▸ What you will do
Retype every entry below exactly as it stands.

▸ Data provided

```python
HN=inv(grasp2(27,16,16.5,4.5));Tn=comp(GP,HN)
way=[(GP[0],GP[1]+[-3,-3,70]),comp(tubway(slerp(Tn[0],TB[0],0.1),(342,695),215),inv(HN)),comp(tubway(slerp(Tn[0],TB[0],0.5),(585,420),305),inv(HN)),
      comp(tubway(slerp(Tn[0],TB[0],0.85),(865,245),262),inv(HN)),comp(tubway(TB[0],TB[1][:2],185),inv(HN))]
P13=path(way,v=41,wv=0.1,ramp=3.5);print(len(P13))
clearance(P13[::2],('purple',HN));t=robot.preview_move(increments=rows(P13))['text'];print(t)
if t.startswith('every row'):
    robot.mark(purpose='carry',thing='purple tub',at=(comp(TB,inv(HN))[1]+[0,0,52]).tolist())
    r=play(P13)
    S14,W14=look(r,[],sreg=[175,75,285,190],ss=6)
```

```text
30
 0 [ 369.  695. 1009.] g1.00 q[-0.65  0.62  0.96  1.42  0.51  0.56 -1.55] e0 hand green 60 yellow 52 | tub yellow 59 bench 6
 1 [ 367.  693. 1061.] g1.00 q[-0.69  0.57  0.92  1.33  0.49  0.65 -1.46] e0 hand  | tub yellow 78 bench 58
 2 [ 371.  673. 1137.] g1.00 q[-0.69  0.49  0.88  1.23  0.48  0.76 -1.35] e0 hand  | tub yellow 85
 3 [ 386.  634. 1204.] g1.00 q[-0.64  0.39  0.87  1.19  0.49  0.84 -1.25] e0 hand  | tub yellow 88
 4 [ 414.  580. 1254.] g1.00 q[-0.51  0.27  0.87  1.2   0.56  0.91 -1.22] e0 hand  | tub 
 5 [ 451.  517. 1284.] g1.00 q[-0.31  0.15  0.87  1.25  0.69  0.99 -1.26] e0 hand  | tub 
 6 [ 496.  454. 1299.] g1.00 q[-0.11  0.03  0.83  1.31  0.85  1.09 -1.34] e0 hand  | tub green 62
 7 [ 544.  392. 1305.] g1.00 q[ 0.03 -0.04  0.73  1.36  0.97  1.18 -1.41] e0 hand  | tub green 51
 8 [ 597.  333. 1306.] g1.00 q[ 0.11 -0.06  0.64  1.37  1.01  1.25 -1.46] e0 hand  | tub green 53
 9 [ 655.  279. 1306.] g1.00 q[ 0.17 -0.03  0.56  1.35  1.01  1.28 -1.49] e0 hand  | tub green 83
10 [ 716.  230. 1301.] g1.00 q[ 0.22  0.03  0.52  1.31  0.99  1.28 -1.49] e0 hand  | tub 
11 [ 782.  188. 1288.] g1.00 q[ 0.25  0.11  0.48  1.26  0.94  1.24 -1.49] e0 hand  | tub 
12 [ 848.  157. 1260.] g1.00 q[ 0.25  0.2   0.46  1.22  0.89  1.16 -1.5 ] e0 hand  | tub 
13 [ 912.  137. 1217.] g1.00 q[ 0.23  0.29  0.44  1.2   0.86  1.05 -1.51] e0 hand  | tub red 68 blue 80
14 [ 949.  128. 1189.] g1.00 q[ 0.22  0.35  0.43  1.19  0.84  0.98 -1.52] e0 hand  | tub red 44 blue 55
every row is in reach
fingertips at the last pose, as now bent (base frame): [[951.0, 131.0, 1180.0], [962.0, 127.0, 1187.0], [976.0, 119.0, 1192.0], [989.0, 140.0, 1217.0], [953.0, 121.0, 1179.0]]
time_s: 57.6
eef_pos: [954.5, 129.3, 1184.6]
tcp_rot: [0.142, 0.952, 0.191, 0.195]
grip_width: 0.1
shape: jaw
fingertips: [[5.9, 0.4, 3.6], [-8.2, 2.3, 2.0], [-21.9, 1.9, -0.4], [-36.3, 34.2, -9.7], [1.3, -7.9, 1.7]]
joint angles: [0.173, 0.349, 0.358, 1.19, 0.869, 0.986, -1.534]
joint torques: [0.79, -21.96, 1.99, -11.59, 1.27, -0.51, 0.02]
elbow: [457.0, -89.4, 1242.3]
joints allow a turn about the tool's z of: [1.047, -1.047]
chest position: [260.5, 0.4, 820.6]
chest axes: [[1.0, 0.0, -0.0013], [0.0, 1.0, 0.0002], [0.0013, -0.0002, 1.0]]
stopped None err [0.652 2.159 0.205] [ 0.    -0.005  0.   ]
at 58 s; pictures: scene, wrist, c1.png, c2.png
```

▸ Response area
```python
HN=inv(grasp2(27,16,16.5,4.5));Tn=comp(GP,HN)
way=[(GP[0],GP[1]+[-3,-3,70]),comp(tubway(slerp(Tn[0],TB[0],0.1),(342,695),215),inv(HN)),comp(tubway(slerp(Tn[0],TB[0],0.5),(585,420),305),inv(HN)),
      comp(tubway(slerp(Tn[0],TB[0],0.85),(865,245),262),inv(HN)),comp(tubway(TB[0],TB[1][:2],185),inv(HN))]
P13=path(way,v=41,wv=0.1,ramp=3.5);print(len(P13))
clearance(P13[::2],('purple',HN));t=robot.preview_move(increments=rows(P13))['text'];print(t)
if t.startswith('every row'):
    robot.mark(purpose='carry',thing='purple tub',at=(comp(TB,inv(HN))[1]+[0,0,52]).tolist())
    r=play(P13)
    S14,W14=look(r,[],sreg=[175,75,285,190],ss=6)
```

```text
30
 0 [ 369.  695. 1009.] g1.00 q[-0.65  0.62  0.96  1.42  0.51  0.56 -1.55] e0 hand green 60 yellow 52 | tub yellow 59 bench 6
 1 [ 367.  693. 1061.] g1.00 q[-0.69  0.57  0.92  1.33  0.49  0.65 -1.46] e0 hand  | tub yellow 78 bench 58
 2 [ 371.  673. 1137.] g1.00 q[-0.69  0.49  0.88  1.23  0.48  0.76 -1.35] e0 hand  | tub yellow 85
 3 [ 386.  634. 1204.] g1.00 q[-0.64  0.39  0.87  1.19  0.49  0.84 -1.25] e0 hand  | tub yellow 88
 4 [ 414.  580. 1254.] g1.00 q[-0.51  0.27  0.87  1.2   0.56  0.91 -1.22] e0 hand  | tub 
 5 [ 451.  517. 1284.] g1.00 q[-0.31  0.15  0.87  1.25  0.69  0.99 -1.26] e0 hand  | tub 
 6 [ 496.  454. 1299.] g1.00 q[-0.11  0.03  0.83  1.31  0.85  1.09 -1.34] e0 hand  | tub green 62
 7 [ 544.  392. 1305.] g1.00 q[ 0.03 -0.04  0.73  1.36  0.97  1.18 -1.41] e0 hand  | tub green 51
 8 [ 597.  333. 1306.] g1.00 q[ 0.11 -0.06  0.64  1.37  1.01  1.25 -1.46] e0 hand  | tub green 53
 9 [ 655.  279. 1306.] g1.00 q[ 0.17 -0.03  0.56  1.35  1.01  1.28 -1.49] e0 hand  | tub green 83
10 [ 716.  230. 1301.] g1.00 q[ 0.22  0.03  0.52  1.31  0.99  1.28 -1.49] e0 hand  | tub 
11 [ 782.  188. 1288.] g1.00 q[ 0.25  0.11  0.48  1.26  0.94  1.24 -1.49] e0 hand  | tub 
12 [ 848.  157. 1260.] g1.00 q[ 0.25  0.2   0.46  1.22  0.89  1.16 -1.5 ] e0 hand  | tub 
13 [ 912.  137. 1217.] g1.00 q[ 0.23  0.29  0.44  1.2   0.86  1.05 -1.51] e0 hand  | tub red 68 blue 80
14 [ 949.  128. 1189.] g1.00 q[ 0.22  0.35  0.43  1.19  0.84  0.98 -1.52] e0 hand  | tub red 44 blue 55
every row is in reach
fingertips at the last pose, as now bent (base frame): [[951.0, 131.0, 1180.0], [962.0, 127.0, 1187.0], [976.0, 119.0, 1192.0], [989.0, 140.0, 1217.0], [953.0, 121.0, 1179.0]]
time_s: 57.6
eef_pos: [954.5, 129.3, 1184.6]
tcp_rot: [0.142, 0.952, 0.191, 0.195]
grip_width: 0.1
shape: jaw
fingertips: [[5.9, 0.4, 3.6], [-8.2, 2.3, 2.0], [-21.9, 1.9, -0.4], [-36.3, 34.2, -9.7], [1.3, -7.9, 1.7]]
joint angles: [0.173, 0.349, 0.358, 1.19, 0.869, 0.986, -1.534]
joint torques: [0.79, -21.96, 1.99, -11.59, 1.27, -0.51, 0.02]
elbow: [457.0, -89.4, 1242.3]
joints allow a turn about the tool's z of: [1.047, -1.047]
chest position: [260.5, 0.4, 820.6]
chest axes: [[1.0, 0.0, -0.0013], [0.0, 1.0, 0.0002], [0.0013, -0.0002, 1.0]]
stopped None err [0.652 2.159 0.205] [ 0.    -0.005  0.   ]
at 58 s; pictures: scene, wrist, c1.png, c2.png
```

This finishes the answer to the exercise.